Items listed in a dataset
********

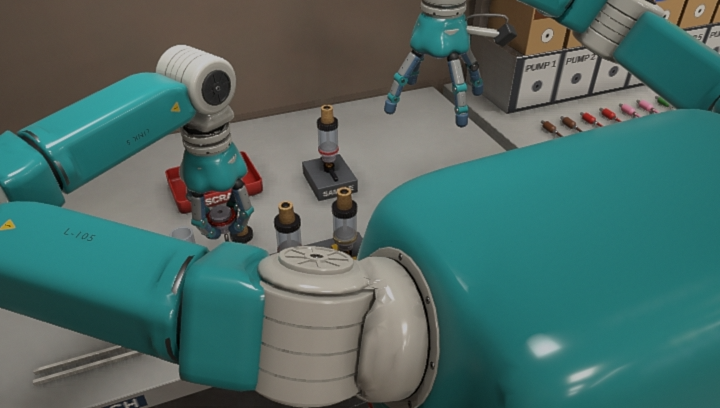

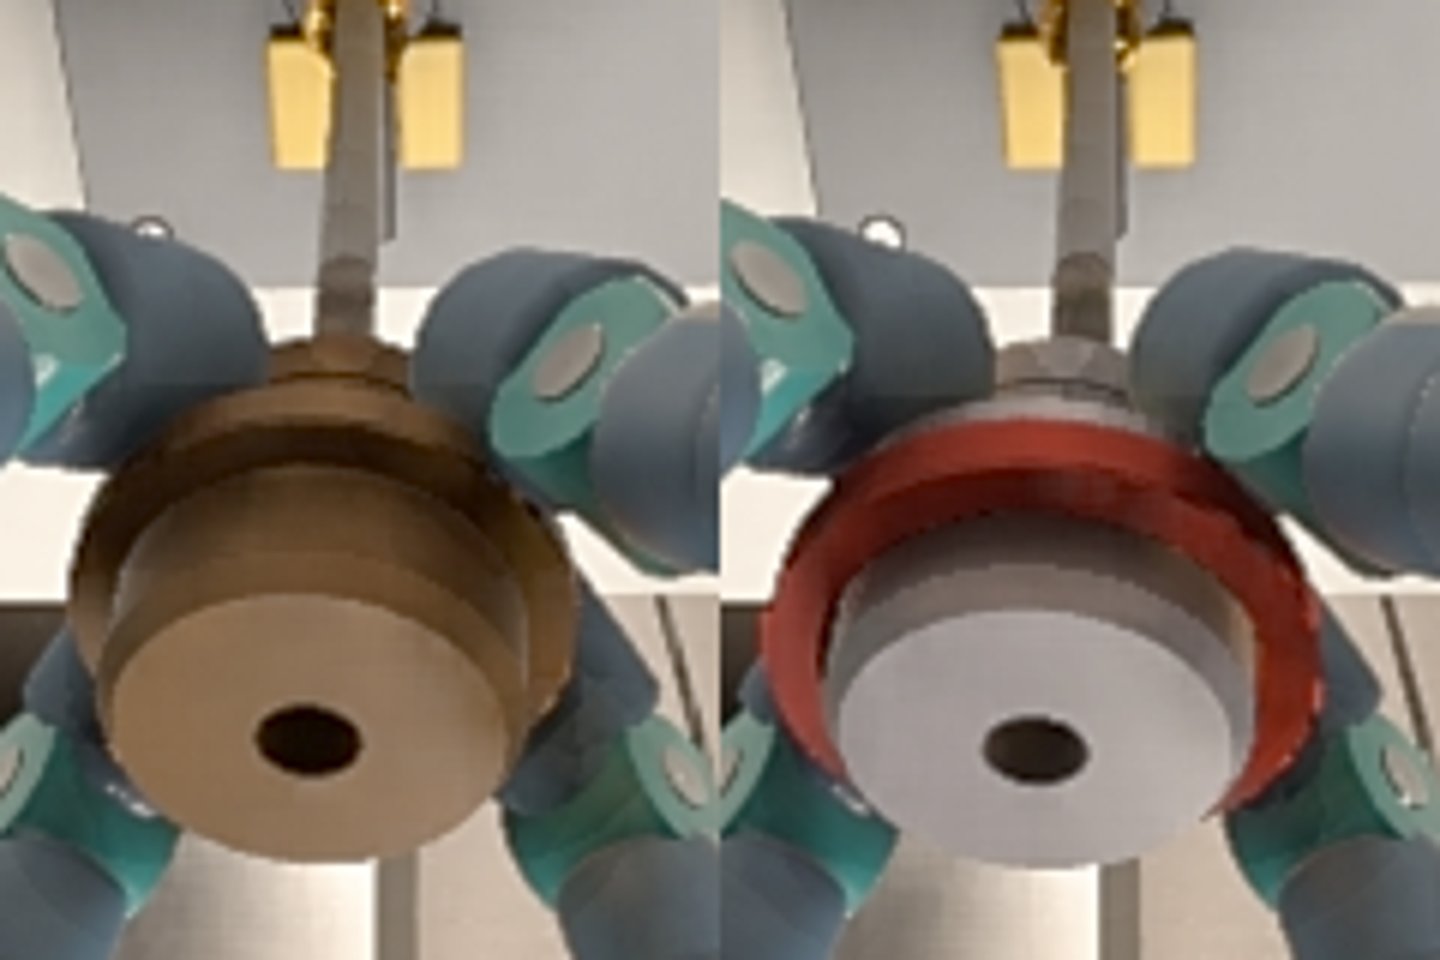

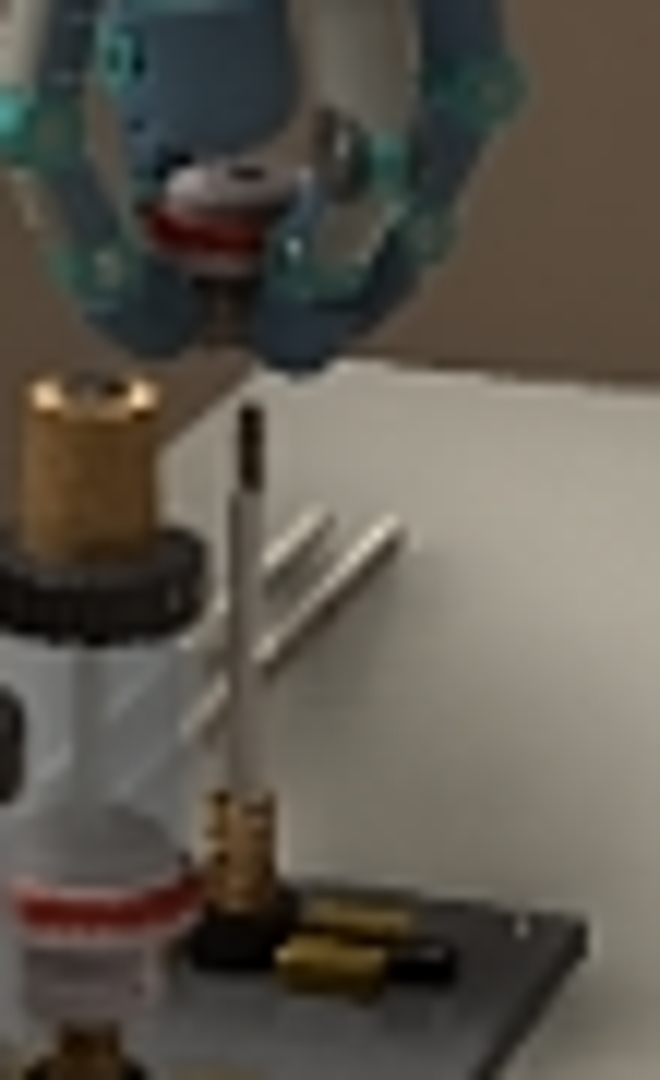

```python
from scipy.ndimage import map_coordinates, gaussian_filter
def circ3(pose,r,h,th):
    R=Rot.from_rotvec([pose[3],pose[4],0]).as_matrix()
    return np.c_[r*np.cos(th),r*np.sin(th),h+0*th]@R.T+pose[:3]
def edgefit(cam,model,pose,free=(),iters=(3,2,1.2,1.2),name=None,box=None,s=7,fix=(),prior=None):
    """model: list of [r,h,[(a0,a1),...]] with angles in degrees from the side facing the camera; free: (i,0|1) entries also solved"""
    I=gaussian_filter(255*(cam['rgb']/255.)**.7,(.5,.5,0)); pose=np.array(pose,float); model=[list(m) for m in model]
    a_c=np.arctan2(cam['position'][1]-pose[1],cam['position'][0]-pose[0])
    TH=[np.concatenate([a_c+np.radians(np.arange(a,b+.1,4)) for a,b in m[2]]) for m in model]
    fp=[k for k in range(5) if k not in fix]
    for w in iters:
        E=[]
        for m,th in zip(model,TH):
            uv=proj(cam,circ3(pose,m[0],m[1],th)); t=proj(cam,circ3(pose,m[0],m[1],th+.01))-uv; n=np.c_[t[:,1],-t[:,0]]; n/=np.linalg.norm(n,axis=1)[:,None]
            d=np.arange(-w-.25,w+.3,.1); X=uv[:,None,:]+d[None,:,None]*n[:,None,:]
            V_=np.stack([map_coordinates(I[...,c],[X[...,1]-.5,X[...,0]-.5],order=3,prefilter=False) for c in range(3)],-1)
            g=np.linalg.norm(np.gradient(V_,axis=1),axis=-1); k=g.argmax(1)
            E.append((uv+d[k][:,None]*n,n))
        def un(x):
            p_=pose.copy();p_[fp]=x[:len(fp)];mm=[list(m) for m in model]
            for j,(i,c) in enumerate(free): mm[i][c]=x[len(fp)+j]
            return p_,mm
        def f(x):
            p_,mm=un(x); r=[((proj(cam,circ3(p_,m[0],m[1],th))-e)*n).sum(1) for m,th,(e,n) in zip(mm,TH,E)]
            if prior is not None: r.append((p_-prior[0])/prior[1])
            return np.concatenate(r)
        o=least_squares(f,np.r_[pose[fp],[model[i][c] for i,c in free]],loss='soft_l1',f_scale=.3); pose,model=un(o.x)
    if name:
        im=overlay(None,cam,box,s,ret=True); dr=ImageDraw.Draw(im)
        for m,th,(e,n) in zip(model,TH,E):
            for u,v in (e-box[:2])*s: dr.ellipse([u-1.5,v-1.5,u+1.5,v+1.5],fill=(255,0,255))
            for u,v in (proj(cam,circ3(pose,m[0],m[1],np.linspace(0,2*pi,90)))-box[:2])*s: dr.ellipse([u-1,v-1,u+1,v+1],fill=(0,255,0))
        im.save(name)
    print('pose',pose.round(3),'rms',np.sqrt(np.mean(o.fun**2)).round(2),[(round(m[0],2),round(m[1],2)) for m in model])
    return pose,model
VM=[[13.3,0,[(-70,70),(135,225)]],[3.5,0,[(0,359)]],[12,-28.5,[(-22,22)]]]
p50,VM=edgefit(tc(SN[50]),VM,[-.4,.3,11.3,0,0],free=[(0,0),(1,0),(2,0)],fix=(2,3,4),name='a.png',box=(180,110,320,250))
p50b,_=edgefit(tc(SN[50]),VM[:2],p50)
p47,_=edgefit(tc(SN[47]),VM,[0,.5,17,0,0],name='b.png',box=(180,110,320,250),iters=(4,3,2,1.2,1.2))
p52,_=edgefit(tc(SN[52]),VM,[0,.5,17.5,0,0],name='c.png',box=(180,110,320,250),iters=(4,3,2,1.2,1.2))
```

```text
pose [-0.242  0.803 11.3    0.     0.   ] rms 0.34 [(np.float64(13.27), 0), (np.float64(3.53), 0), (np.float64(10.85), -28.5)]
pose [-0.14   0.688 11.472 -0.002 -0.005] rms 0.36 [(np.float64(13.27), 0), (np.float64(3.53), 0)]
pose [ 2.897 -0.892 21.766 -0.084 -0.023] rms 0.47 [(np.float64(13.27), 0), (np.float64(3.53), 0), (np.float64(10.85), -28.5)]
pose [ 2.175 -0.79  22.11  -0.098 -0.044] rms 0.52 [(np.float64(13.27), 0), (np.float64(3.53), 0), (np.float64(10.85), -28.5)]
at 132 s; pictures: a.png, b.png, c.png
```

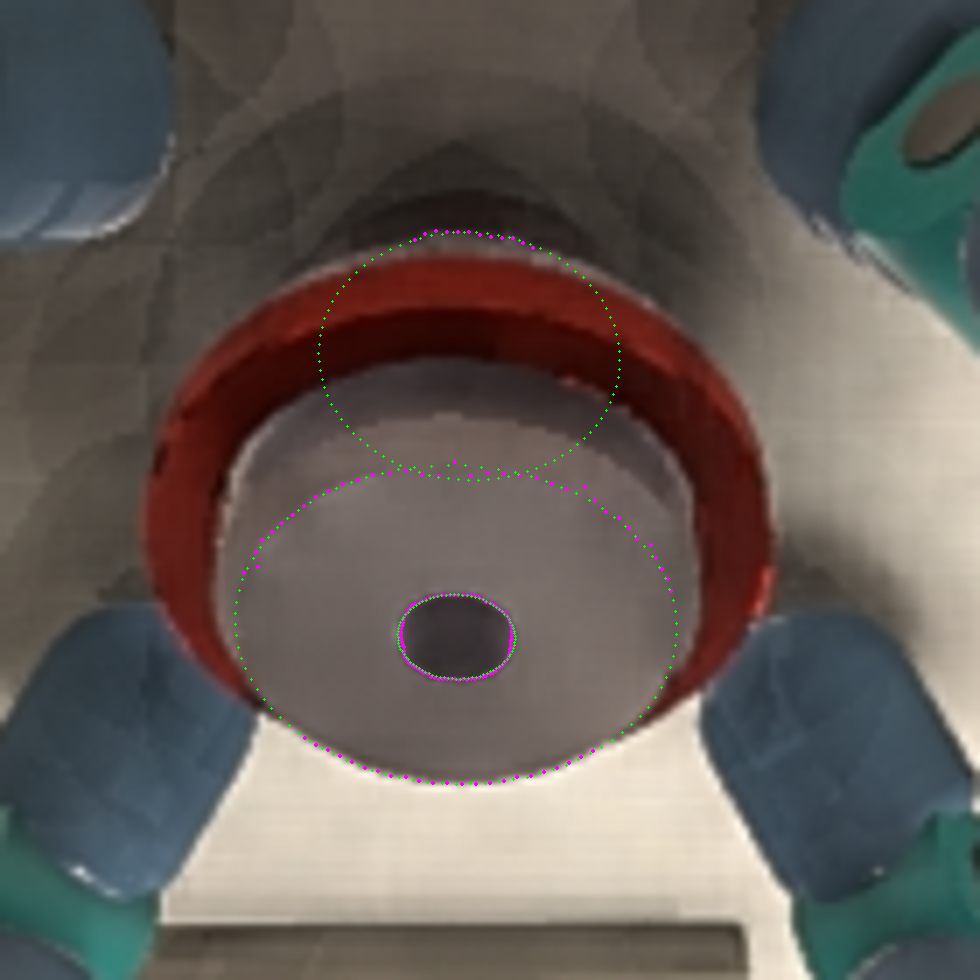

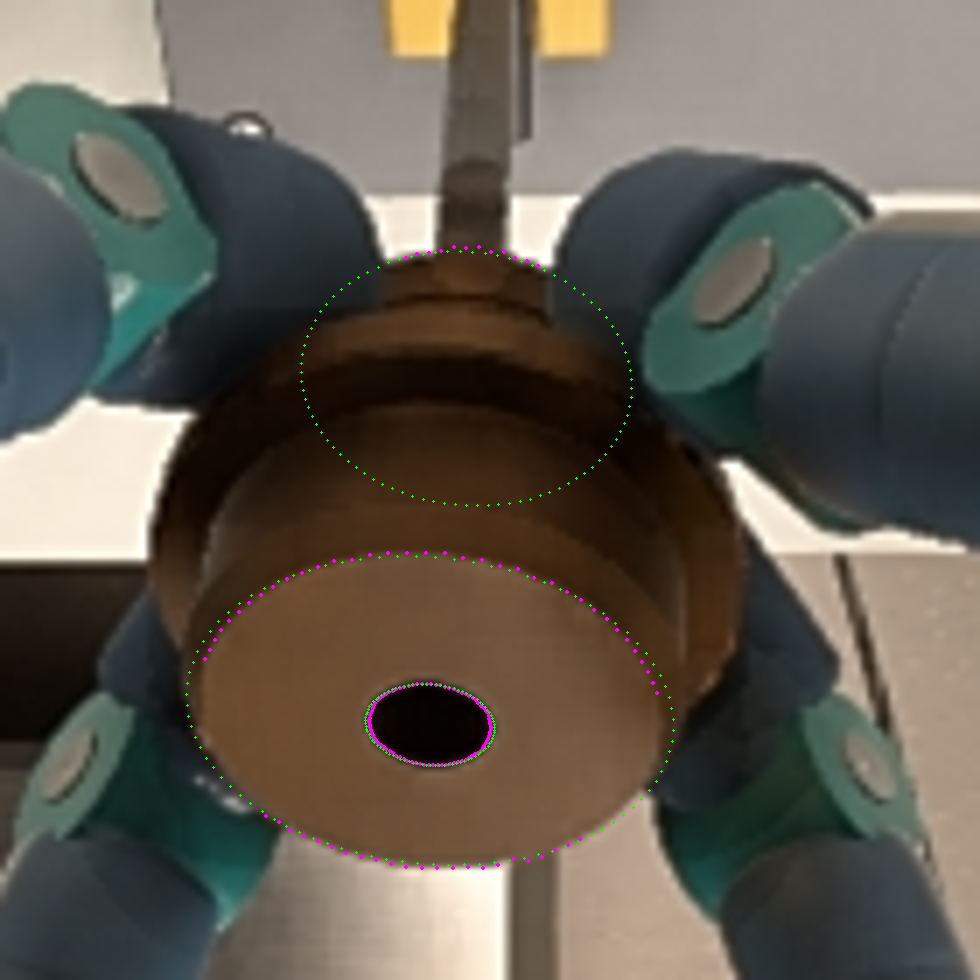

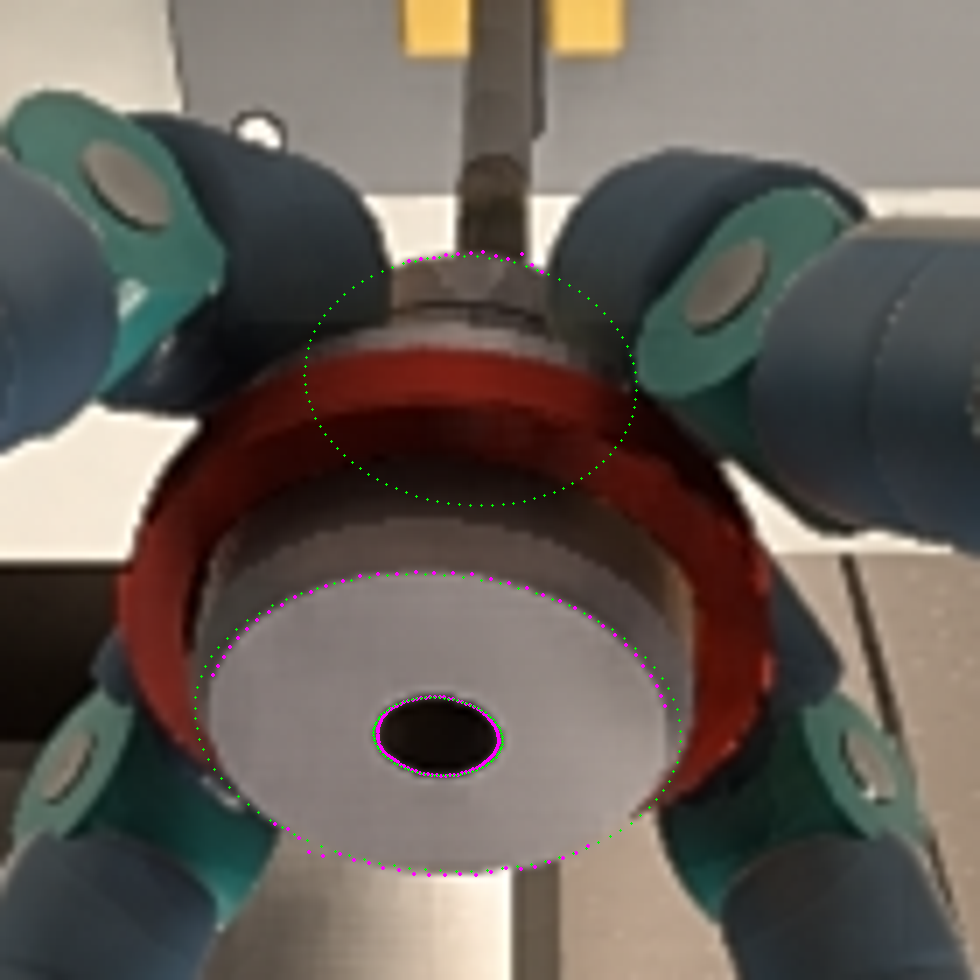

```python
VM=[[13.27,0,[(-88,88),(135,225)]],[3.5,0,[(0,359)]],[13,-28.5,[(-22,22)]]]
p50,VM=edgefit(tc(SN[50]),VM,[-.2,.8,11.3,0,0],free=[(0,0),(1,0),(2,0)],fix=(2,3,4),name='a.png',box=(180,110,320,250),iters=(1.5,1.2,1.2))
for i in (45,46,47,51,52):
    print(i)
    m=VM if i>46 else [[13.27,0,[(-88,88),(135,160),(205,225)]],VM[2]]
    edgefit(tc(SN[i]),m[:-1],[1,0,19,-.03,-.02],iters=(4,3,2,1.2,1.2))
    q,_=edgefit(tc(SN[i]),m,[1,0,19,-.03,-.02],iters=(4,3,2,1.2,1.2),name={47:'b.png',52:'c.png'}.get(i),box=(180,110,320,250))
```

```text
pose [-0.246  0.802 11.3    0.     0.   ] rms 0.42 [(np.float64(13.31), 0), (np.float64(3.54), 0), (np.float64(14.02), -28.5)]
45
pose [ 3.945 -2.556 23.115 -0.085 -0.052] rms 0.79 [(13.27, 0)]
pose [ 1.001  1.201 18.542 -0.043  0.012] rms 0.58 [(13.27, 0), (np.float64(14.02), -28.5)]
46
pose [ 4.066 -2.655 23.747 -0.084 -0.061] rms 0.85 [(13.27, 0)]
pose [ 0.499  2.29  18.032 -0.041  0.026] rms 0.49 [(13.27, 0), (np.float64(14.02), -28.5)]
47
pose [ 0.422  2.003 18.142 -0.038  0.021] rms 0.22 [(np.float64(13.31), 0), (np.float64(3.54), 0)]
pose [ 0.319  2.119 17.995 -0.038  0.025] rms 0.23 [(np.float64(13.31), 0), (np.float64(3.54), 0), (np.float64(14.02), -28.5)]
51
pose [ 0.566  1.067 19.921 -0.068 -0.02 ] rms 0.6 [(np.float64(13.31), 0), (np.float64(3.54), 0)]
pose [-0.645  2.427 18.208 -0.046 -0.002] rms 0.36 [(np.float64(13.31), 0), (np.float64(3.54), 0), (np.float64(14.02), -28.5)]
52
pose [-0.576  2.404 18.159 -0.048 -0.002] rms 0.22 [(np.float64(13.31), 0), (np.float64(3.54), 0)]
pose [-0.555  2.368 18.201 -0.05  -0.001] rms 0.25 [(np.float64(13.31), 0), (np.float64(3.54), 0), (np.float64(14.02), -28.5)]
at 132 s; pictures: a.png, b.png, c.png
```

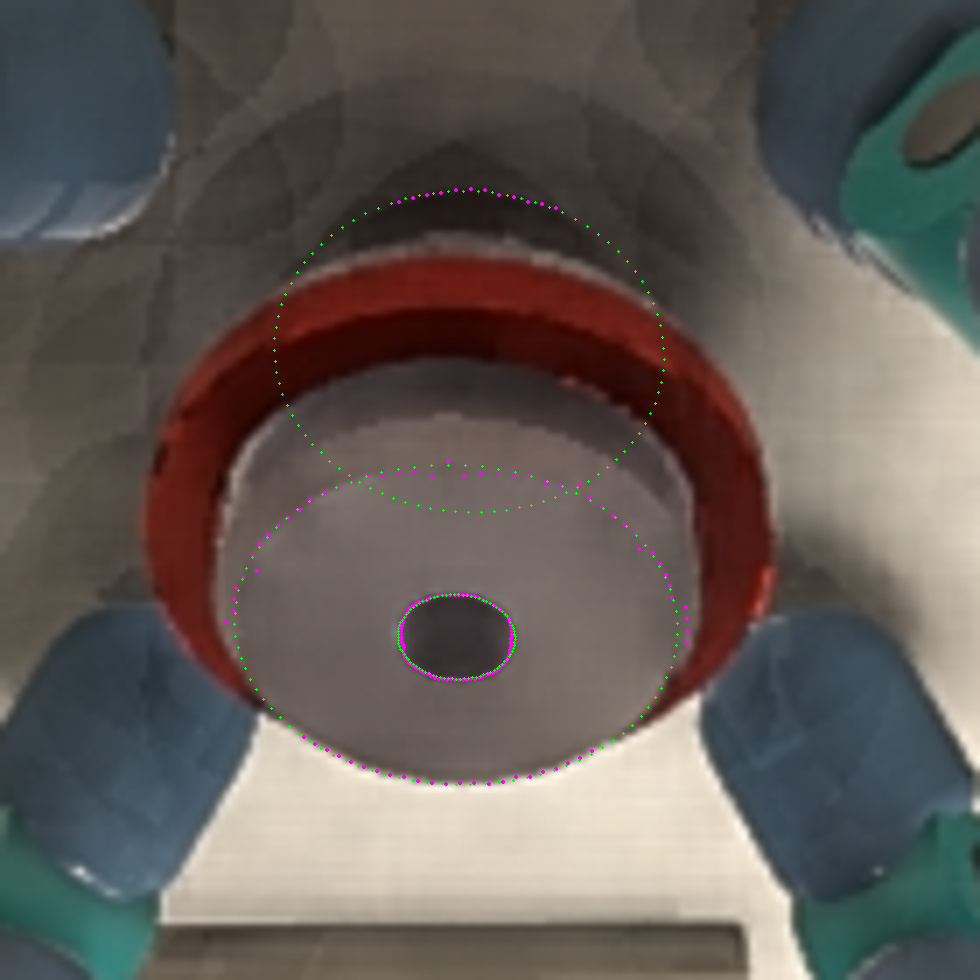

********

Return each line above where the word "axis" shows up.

            uv=proj(cam,circ3(pose,m[0],m[1],th)); t=proj(cam,circ3(pose,m[0],m[1],th+.01))-uv; n=np.c_[t[:,1],-t[:,0]]; n/=np.linalg.norm(n,axis=1)[:,None]
            g=np.linalg.norm(np.gradient(V_,axis=1),axis=-1); k=g.argmax(1)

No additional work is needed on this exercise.